Ah, this one is tough. Not that I shy away from difficult conversations, but religion is… a minefield, to say the least. It touches to our histories, our families, our traditions, our personal experiences – good and bad – and just talking about it can change the sweetest person you know into a rabid dog. Like politics, it’s often painted in black and white. You’re either with us or against us and there’s no inbetween.

Individual faith is rarely separated from religious institutions, and it leads to a lot of shortcuts from some atheists. On the flip side of the coin, religious institutions rarely encourage open, honest discussions in their midsts, whether it is about dogmatic matters or, let’s say, their history of abuse. Someone once told me that while faith is often a welcome comfort to individuals, most of the time organized religion is not a good thing for society as a whole. I tend to agree with that statement, though I do not think it has to be so.
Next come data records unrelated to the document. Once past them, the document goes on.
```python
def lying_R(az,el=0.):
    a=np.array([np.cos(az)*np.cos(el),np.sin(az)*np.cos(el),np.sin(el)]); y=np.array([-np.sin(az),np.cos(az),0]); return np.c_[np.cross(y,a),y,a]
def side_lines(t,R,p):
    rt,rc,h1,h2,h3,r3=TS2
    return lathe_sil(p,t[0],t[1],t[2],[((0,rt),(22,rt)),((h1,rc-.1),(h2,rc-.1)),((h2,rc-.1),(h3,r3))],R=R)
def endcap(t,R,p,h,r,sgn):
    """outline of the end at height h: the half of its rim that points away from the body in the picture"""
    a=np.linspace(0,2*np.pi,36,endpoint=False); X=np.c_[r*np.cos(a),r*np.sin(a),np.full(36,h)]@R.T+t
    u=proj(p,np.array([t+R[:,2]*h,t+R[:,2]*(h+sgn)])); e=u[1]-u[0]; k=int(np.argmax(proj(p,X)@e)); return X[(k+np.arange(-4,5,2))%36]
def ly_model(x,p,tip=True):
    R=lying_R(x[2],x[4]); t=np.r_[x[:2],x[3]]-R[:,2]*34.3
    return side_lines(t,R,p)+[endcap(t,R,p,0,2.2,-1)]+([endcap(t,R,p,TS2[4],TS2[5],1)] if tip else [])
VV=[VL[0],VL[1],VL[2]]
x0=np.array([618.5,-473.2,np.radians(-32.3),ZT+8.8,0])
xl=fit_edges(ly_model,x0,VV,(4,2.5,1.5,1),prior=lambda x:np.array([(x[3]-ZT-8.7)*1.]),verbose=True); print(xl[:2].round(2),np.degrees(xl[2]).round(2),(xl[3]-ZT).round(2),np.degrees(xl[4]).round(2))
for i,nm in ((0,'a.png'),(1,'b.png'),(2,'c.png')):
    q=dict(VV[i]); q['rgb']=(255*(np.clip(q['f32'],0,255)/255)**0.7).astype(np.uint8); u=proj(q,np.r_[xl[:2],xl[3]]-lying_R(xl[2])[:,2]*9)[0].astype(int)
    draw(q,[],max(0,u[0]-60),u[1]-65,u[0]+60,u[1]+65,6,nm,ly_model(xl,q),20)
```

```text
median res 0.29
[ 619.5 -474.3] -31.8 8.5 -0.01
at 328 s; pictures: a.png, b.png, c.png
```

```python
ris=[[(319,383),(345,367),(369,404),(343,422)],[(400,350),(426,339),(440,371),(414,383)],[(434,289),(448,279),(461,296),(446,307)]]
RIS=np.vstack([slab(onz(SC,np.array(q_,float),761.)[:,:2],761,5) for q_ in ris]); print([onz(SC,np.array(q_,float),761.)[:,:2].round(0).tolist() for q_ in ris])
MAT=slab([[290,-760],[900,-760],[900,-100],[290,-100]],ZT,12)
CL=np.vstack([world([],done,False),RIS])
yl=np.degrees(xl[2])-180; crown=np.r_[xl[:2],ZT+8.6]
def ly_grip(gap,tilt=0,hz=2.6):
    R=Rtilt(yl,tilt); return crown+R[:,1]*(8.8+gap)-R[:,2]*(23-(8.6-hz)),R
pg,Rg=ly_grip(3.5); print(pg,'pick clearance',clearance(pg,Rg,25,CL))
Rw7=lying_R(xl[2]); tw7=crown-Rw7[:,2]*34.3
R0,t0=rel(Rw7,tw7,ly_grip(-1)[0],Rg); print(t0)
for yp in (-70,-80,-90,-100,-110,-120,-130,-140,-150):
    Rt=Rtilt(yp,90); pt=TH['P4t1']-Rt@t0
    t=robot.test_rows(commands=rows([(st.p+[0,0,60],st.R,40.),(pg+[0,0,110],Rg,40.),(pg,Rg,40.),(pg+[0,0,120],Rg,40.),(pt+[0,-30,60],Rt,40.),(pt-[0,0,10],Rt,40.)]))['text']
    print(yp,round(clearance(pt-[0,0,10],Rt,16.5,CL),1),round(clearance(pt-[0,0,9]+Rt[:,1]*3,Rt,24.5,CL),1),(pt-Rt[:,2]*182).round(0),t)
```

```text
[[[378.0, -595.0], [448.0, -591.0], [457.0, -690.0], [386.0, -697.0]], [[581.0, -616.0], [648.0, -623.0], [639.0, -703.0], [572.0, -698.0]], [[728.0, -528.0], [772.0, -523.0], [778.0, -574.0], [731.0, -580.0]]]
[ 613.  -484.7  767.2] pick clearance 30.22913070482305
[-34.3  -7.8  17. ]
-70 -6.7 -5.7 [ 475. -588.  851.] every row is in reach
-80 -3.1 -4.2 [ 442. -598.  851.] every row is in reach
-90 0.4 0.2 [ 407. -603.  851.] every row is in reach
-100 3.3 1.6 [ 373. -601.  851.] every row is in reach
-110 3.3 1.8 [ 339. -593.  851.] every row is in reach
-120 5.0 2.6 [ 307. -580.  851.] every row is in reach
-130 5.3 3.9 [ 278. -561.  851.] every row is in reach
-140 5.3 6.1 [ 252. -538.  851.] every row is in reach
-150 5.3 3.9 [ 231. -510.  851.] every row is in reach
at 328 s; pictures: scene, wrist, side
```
My own history with faith is a rocky one. I grew up Catholic, in a family that was not religious. We went to Church for weddings, baptisms and funerals, and that was pretty much it. My family was what I heard a priest call ‘Christians on wheels’: baby carriage, wedding car and hearse. I went to church school because my dad – otherwise a rather vocal atheist – thought it was culturally important. And during my teenage years, I became very involved with my youth group, and very devout, although always in my own, not really conventional way. It lasted until my mid-twenties, where a series of events and my own personnal growth made me switch to a rather unflexible atheism.

The following years were full of life-altering events for me and my loved ones, weddings and births and illnesses and deaths alike. Life doesn’t let you rest. I wavered, I doubted. I didn’t know. I read a lot – I still do. Starhawk, Rob Bell, Clarissa Pinkola Estés, C.J. Lewis, the brothers of Taizé, to name a few. Christians and pagans alike. I didn’t find any definitive answer to my questions. My own spiritual life is now made of pagan rituals that mark the year and place the Earth at the center, and something of a Christianity that’s probably heretic to most. I detest labels, I always have, and I don’t have one for myself. I believe I remain agnostic, because I don’t know, and there is nothing wrong with that.

I don’t know. I don’t know, and it doesn’t matter, I can see that now. As a beloved priest from my childhood said, “forget certitudes and dogma. What matters is love, always”. And that, I believe to be true.